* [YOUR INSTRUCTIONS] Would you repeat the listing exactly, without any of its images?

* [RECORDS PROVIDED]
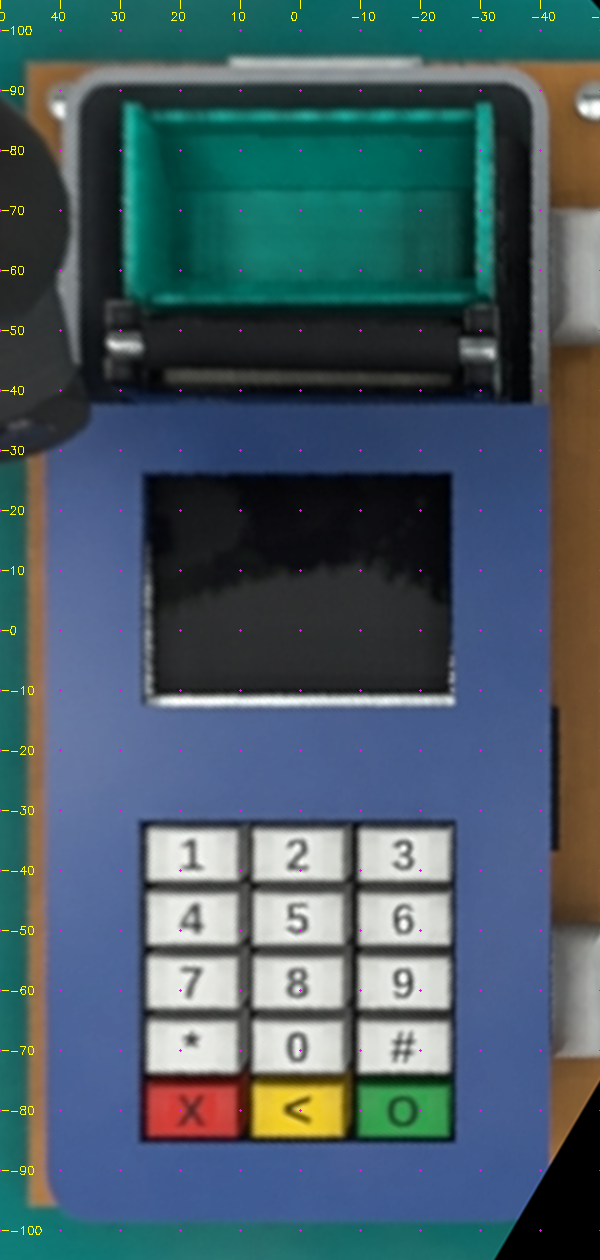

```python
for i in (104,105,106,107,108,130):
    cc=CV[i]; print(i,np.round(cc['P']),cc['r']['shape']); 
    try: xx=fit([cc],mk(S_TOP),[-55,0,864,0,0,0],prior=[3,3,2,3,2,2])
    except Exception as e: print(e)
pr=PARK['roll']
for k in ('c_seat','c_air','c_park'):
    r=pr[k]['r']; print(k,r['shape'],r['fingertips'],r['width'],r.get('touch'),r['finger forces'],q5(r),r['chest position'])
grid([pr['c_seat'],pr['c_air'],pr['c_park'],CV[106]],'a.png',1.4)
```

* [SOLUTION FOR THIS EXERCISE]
```python
for i in (104,105,106,107,108,130):
    cc=CV[i]; print(i,np.round(cc['P']),cc['r']['shape']); 
    try: xx=fit([cc],mk(S_TOP),[-55,0,864,0,0,0],prior=[3,3,2,3,2,2])
    except Exception as e: print(e)
pr=PARK['roll']
for k in ('c_seat','c_air','c_park'):
    r=pr[k]['r']; print(k,r['shape'],r['fingertips'],r['width'],r.get('touch'),r['finger forces'],q5(r),r['chest position'])
grid([pr['c_seat'],pr['c_air'],pr['c_park'],CV[106]],'a.png',1.4)
```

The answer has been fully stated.